The bug: Teams skip signing builds or verifying artifacts.

Exploitation: Trojanized builds pushed to registries.

Defend: Cosign + Sigstore → sign everything, validate everything.

  1. Misused AI/LLM Integrations

The bug: LLMs auto-generate IaC/code suggestions without guardrails.

Exploitation: Poisoned prompts inject insecure configs (e.g., allow all).

Defend: Human review for AI-generated infra/code.

  1. Shadow Admins in Cloud Environments

The bug: Forgotten IAM roles with
 permissions.

Exploitation: Attackers escalate → create hidden users/roles.

Defend: IAM audits, least privilege, prune unused roles.

  1. Insufficient Monitoring & Alert Fatigue

The bug: Logs exist but aren’t reviewed. SIEM alerts ignored.

Exploitation: Breaches discovered months later were sitting in logs.

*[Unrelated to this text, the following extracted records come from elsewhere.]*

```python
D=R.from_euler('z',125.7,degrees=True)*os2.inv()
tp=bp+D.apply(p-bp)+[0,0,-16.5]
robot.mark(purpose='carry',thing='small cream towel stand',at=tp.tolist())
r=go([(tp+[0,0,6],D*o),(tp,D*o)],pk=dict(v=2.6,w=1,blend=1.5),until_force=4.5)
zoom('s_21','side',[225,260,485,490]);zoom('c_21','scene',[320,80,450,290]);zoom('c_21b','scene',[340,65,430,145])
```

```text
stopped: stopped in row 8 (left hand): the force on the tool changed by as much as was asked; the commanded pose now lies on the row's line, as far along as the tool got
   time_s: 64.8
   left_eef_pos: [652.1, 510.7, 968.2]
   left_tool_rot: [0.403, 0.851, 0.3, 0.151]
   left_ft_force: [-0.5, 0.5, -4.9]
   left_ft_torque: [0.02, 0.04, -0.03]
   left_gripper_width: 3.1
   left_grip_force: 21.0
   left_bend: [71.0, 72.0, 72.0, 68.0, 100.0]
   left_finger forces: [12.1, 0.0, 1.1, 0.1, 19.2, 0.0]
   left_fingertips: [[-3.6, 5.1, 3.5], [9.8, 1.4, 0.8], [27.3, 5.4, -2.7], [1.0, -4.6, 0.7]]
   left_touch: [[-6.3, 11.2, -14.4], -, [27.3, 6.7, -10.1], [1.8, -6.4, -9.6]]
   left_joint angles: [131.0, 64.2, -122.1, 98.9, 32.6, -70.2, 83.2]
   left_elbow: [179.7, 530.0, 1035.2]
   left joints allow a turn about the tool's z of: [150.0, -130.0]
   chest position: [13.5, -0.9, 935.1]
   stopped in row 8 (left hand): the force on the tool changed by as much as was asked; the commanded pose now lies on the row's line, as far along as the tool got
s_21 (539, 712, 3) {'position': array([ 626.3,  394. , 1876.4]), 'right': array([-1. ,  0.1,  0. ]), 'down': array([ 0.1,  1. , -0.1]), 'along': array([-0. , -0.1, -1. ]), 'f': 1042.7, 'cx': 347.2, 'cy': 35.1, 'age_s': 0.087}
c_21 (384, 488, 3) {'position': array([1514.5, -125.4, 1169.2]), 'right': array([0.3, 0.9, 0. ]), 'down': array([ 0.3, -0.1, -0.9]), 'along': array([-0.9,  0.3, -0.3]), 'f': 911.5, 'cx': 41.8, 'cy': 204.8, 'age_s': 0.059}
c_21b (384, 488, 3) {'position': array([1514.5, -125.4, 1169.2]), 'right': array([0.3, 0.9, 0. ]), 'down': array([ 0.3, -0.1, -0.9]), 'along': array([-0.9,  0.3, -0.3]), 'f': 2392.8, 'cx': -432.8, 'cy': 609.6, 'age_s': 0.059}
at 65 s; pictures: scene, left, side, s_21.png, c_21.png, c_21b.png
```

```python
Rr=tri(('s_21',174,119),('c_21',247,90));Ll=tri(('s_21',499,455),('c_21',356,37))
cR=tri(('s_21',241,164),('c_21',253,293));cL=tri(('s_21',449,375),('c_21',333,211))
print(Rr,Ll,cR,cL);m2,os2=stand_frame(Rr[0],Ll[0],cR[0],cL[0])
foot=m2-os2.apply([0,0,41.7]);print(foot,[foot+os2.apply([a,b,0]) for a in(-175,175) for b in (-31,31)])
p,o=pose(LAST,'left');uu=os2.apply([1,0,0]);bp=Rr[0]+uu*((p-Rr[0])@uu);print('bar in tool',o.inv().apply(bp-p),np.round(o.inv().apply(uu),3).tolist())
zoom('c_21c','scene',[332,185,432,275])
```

Defend: Tune alerts, rotate reviewers, automate anomaly detection.

🛡️ Final Thoughts

DevSecOps in 2025 is a warzone. The “fast lanes” we built for code delivery are now highways for attackers.

If you’re building or securing pipelines:

✅ Think like an attacker.

✅ Automate security checks in CI/CD.

✅ Treat every config, package, and secret like a potential breach vector.

Because in 2025, it’s not about if attackers are in your pipeline… it’s about how long they’ve been there.